Business

US banks gear up for buyback bonanza after passing stress tests


The US Federal Reserve further loosened restrictions on dividends and buybacks by America’s biggest banks as it released an analysis showing the lenders could suffer almost $500bn in losses and still comfortably meet capital requirements.

Twenty-three banks, including JPMorgan Chase and Goldman Sachs, underwent “stress tests” by the Fed that modelled the financial damage from a series of doomsday scenarios. These included a US stock market crash, a steep drop in economic output, and substantial distress in commercial real estate.

The results, released on Thursday, will pave the way for billions of dollars in stock buybacks and dividends, which bank investors have been eagerly anticipating.

“Over the past year, the Federal Reserve has run three stress tests with several different hypothetical recessions and all have confirmed that the banking system is strongly positioned to support the ongoing recovery,” Randal Quarles, the Fed’s vice-chair for supervision, said.

The annual stress tests showed the country’s largest lenders could withstand $474bn in losses from loans and other positions, and still emerge with more than double the required high-quality common equity tier one, or CET1, capital relative to their risk-weighted assets.

Of those headquartered in the US, investment banking groups Goldman Sachs and Morgan Stanley suffered the biggest hits to their capital ratios in the stress tests, with declines of 5.9 and 4.7 percentage points, respectively.

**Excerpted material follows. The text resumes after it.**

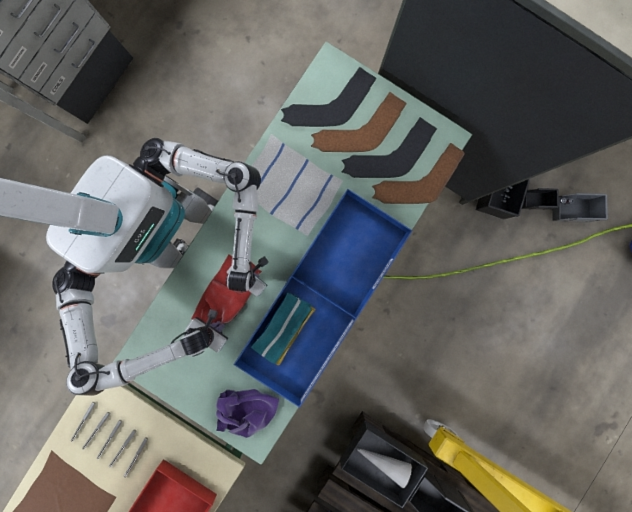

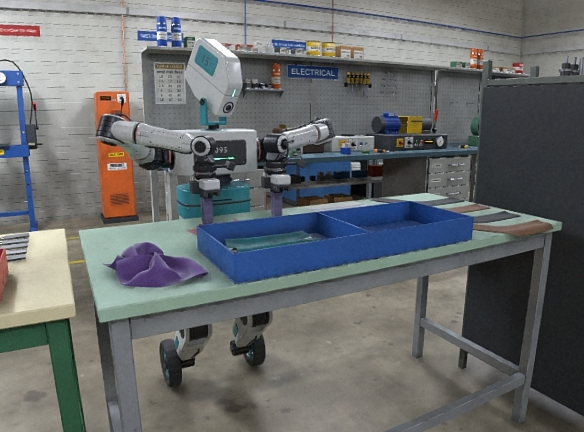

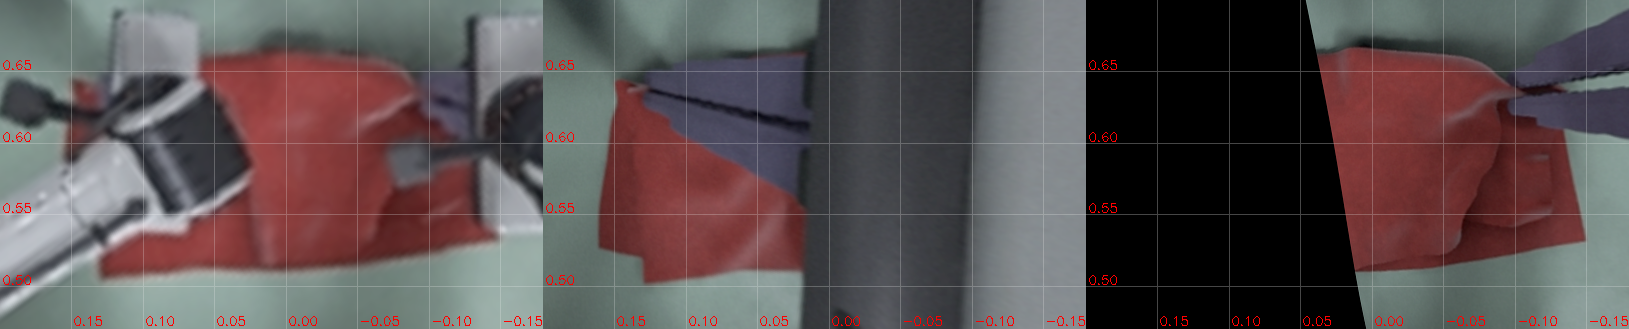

This compared to an average decline of 2.4 percentage points for the 23 banks that underwent the tests, which included the American subsidiaries of foreign banks with significant US operations.

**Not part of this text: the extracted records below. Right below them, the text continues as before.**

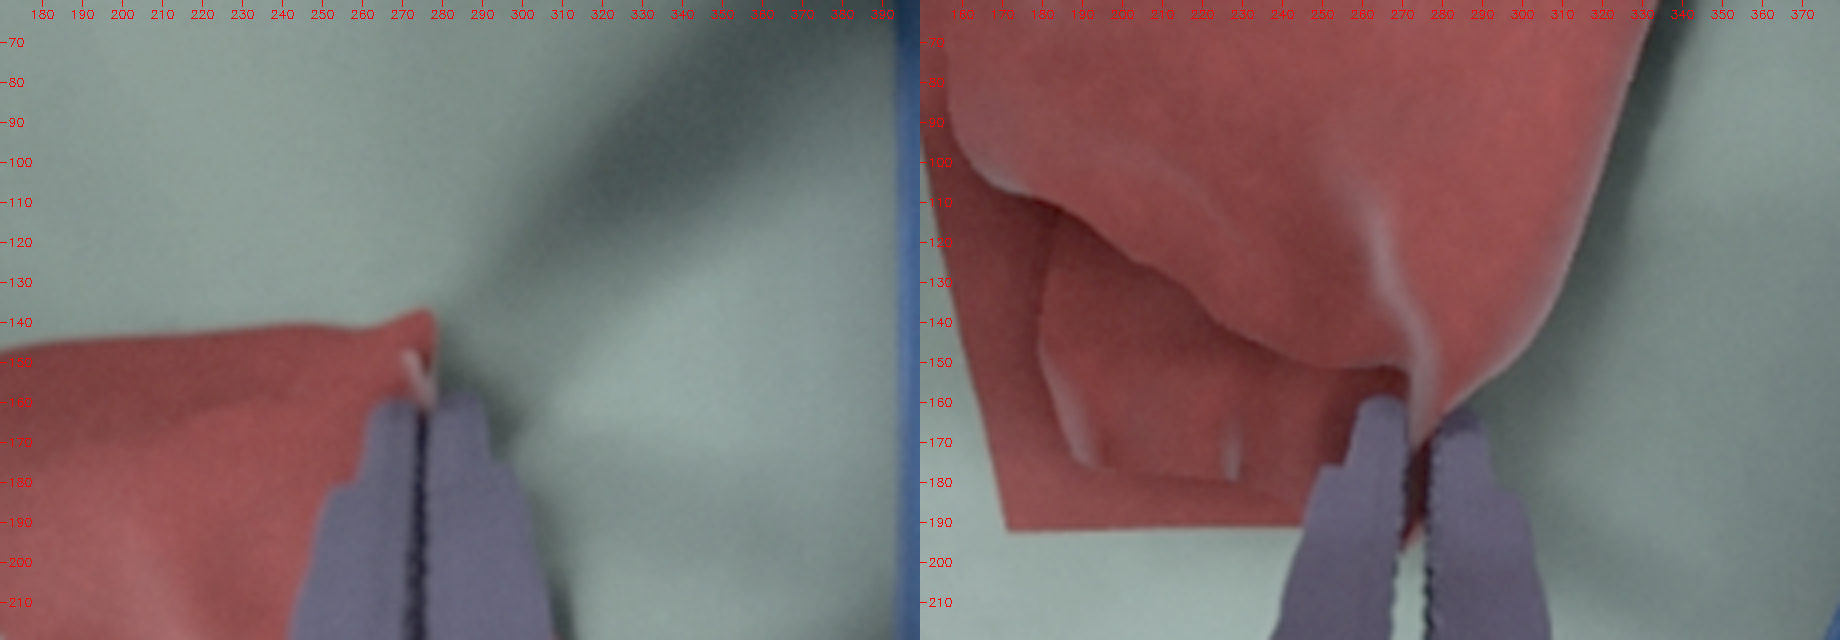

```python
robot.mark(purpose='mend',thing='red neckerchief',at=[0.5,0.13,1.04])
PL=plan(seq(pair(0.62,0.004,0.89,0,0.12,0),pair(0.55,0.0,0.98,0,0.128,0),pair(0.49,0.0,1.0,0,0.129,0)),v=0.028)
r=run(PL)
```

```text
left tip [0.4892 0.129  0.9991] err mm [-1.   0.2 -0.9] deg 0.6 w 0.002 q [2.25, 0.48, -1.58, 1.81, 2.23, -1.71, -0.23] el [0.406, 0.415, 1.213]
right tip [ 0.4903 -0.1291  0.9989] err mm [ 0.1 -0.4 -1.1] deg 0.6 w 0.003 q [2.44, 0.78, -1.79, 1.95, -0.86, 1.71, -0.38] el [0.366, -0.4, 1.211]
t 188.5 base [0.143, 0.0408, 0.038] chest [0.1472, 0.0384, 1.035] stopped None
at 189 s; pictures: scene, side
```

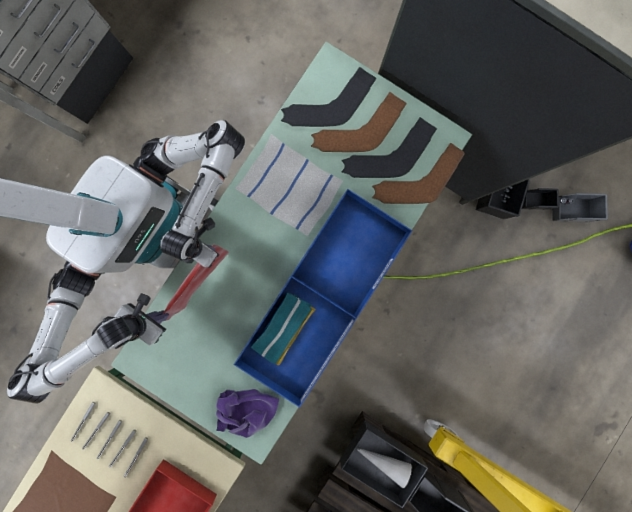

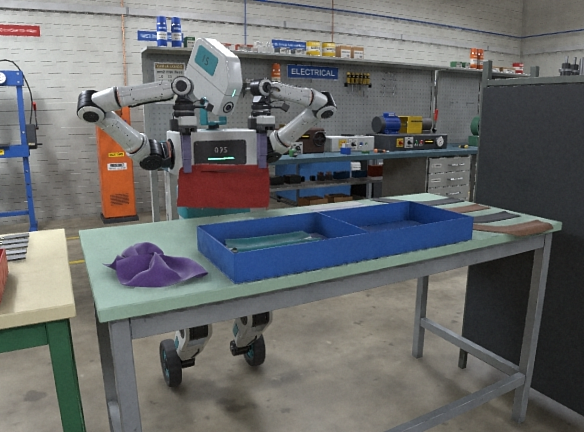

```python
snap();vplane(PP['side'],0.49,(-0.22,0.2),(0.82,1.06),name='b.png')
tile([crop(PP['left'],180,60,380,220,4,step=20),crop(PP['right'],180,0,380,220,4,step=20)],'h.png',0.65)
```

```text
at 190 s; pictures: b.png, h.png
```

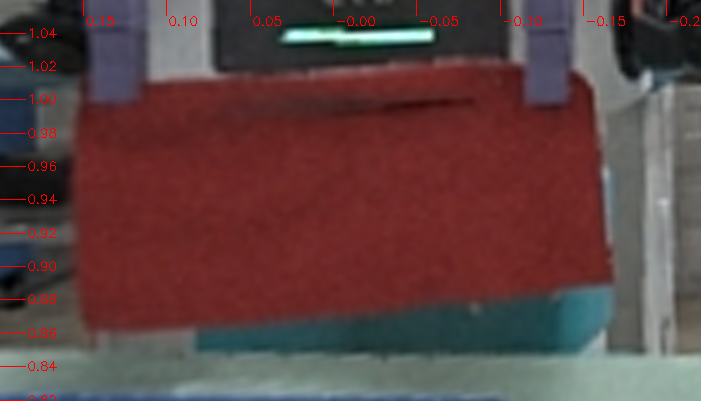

Consumer debt accounted for a smaller portion of overall losses than previous years since most retail customers spent the past year paying down credit cards and other loans during the Covid-19 pandemic. But an increase in expected losses in commercial and industrial loans more than offset that decline. Nearly $160bn of the losses came from commercial real estate and corporate loans.

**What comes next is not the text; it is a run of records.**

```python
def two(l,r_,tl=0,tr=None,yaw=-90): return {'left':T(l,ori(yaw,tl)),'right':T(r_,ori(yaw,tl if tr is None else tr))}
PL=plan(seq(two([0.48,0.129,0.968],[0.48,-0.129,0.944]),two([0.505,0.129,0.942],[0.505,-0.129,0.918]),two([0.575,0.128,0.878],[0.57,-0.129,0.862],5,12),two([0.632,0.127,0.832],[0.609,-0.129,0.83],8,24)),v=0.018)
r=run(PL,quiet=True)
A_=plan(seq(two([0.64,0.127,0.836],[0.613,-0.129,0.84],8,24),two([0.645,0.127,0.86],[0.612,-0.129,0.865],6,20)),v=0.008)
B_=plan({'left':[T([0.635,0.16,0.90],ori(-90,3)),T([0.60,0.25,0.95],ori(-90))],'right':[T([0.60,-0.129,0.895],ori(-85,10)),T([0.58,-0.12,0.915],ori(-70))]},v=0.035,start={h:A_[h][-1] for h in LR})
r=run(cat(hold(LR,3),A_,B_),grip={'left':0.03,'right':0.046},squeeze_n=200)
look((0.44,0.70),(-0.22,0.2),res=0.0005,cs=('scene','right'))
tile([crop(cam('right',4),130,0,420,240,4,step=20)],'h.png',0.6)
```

The Fed capped dividends and banned stock buybacks last year at the outbreak of the pandemic. The central bank loosened some of these restrictions at the start of 2021, but still limited the amount of money banks could return to shareholders to no more than the cumulative profits of the prior four quarters.

The Fed had previously said it would pull back these limits further pending the results of the annual stress tests published on Thursday, which are a requirement of the Dodd-Frank financial regulations introduced in the wake of the crisis.

The big banks have been bolstered by government stimulus and buoyant revenues from trading and dealmaking and their capital levels have also swelled in part due to the restrictions on shareholder payouts.

The Fed expects banks to wait until Monday to analyse the results of the stress tests before announcing any plans for new shareholder payouts, according to senior Fed officials.

Barclays analysts estimate the median bank out of the 20 relevant institutions it covers will return over 100 per cent of its earnings to shareholders over the next year, with capital returned to investors approaching $200bn.

From the tests, the Fed will also prescribe for each bank how much CET1 capital in excess of regulatory minimums they need to keep through a so-called stress capital buffer. The CET1 ratio measured against risk-weighted assets is a crucial benchmark of financial stability.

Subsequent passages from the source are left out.